Actualité de la Section Africaine du CDF/FCD (Chrétiens Démocrates Fédéraux / Federale Christen Democraten) de Belgique. Infos : http://cdfliege.lalibreblogs.be/

04 août 2007

Le Rwandais Donald Kaberuka, président du Groupe de la BAD : Un Rwandais à Kinshasa

kaberuka_BAD1er août 2007 |  © Le Soft International | n°916 daté 31 juillet.

Il est Rwandais mais Dr. Donald Kaberuka se veut Africain

L’homme qui a fait du Rwanda un «petit Lion» vient aider notre pays à s’en sortir. L’ancien ministre rwandais des Finances et de la Planification Économique, élu Président du 1er groupe financier du Continent, était en visite à Kinshasa, un don à la main de 127 millions de dollars, qu’il a remis le 31 août au ministre des Finances r-dcongolais, Athanase Matenda Kyelu, en inaugurant son bureau, immeuble de la BCDC, boulevard du 30 juin.

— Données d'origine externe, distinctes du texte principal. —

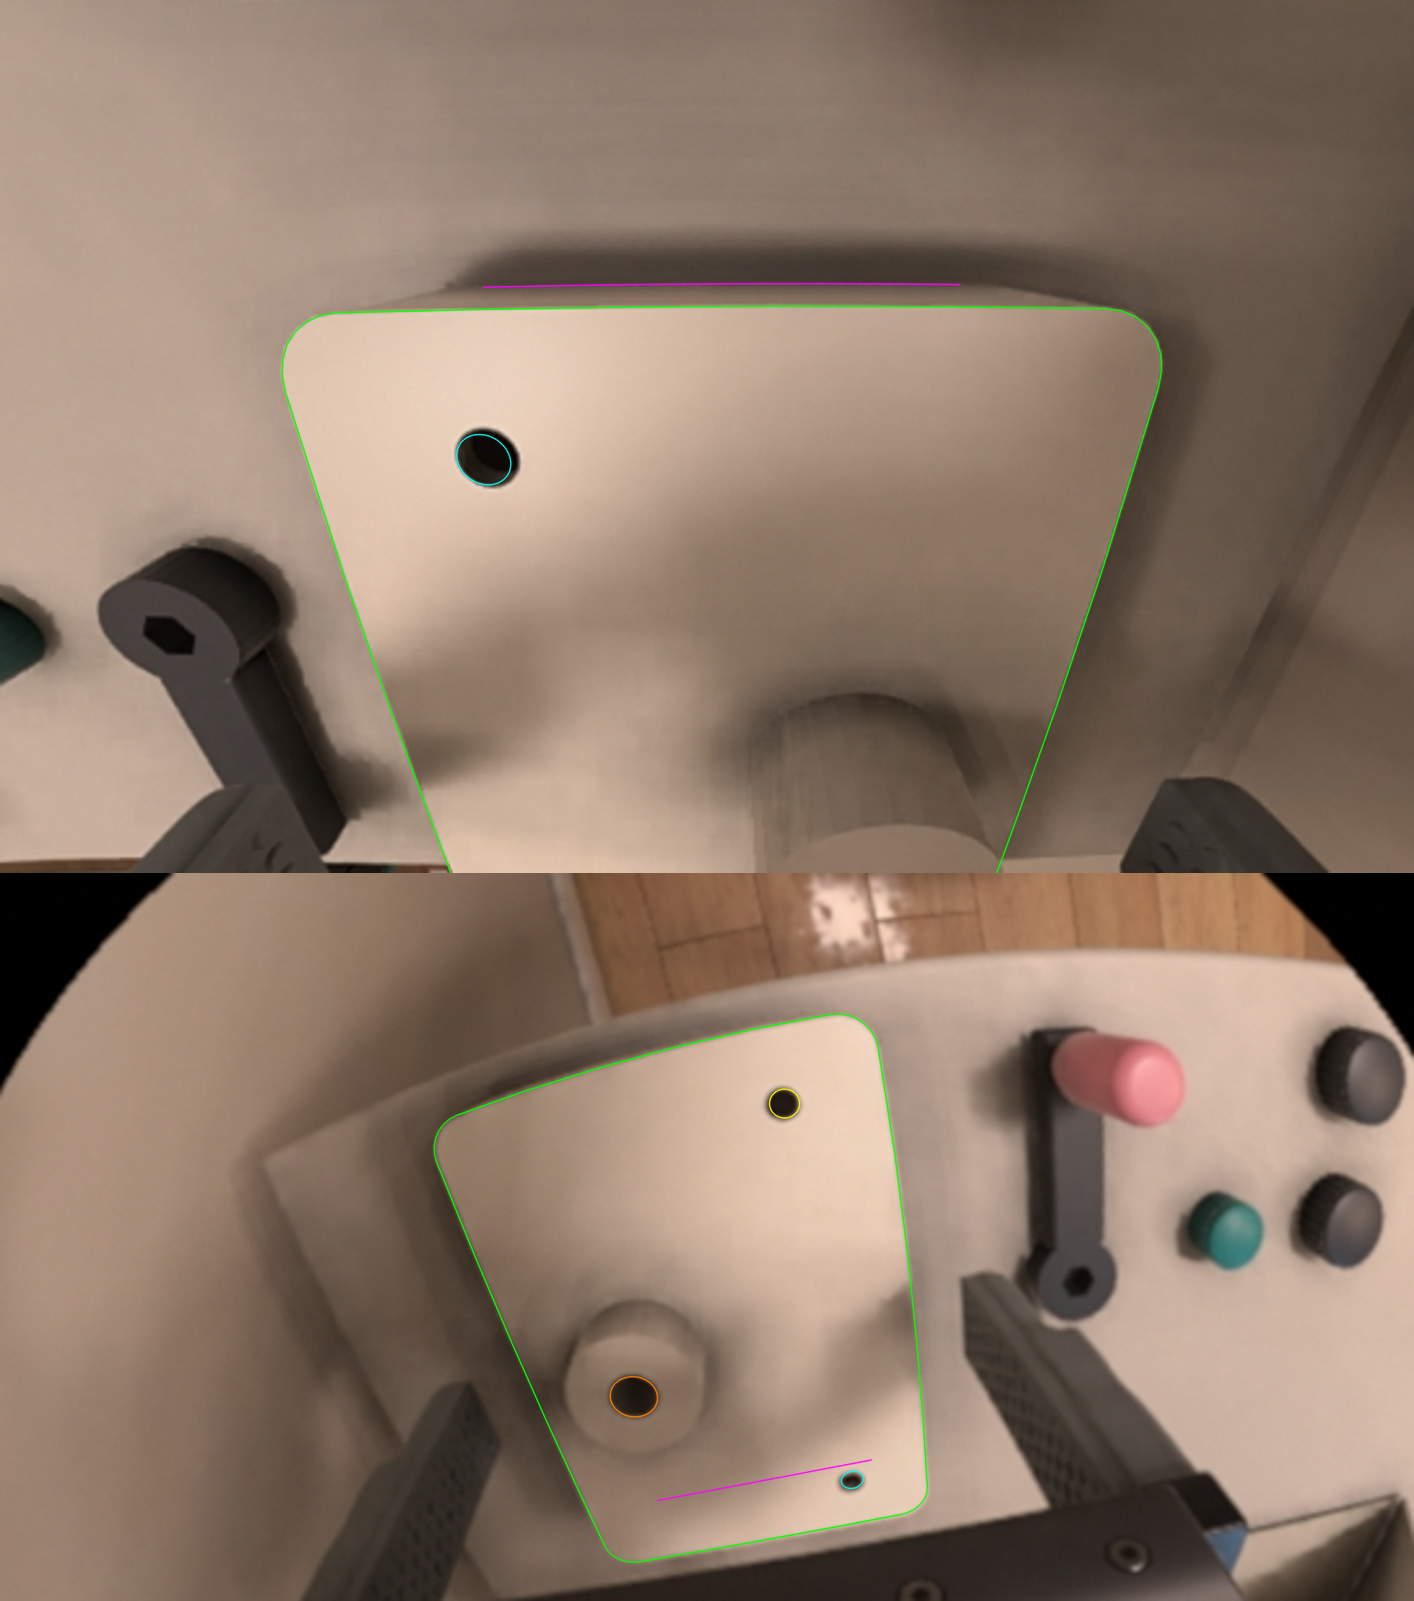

Ci-après l’interview en exclusivité accordée au «Soft International» par Dr. Donald Kaberuka peu avant qu’il n’embarque à Tunis, siège de la BAD, pour son voyage en Afrique Centrale.

Comment justifiez-vous ce moment choisi par vous pour vous rendre en R-Congo ?

Je suis l’évolution positive que connaît ce pays et je tenais à voir de quelle façon la BAD peut apporter une contribution significative.

La Banque dispose d’un portefeuille de projets important dans divers secteurs d’activités de ce pays pour l’aider à lutter contre la pauvreté, à stimuler la relance nationale et le processus de reconstruction.

Nous venons juste de mettre en œuvre notre nouvelle politique concernant les pays sortant de conflit, et je me réjouis à l’idée de rencontrer les pouvoirs publics congolais et de voir personnellement les progrès réalisés sur le terrain.

J’ajoute qu’au cours de cette visite, j’aurais le plaisir d’inaugurer notre représentation à Kinshasa et de signer avec les autorités deux protocoles d’accord de dons d’un montant cumulé de 127 millions de dollars relatifs à deux projets récents dans le domaine de l’eau et de réinsertion socio-économique dans le cadre du programme DDR.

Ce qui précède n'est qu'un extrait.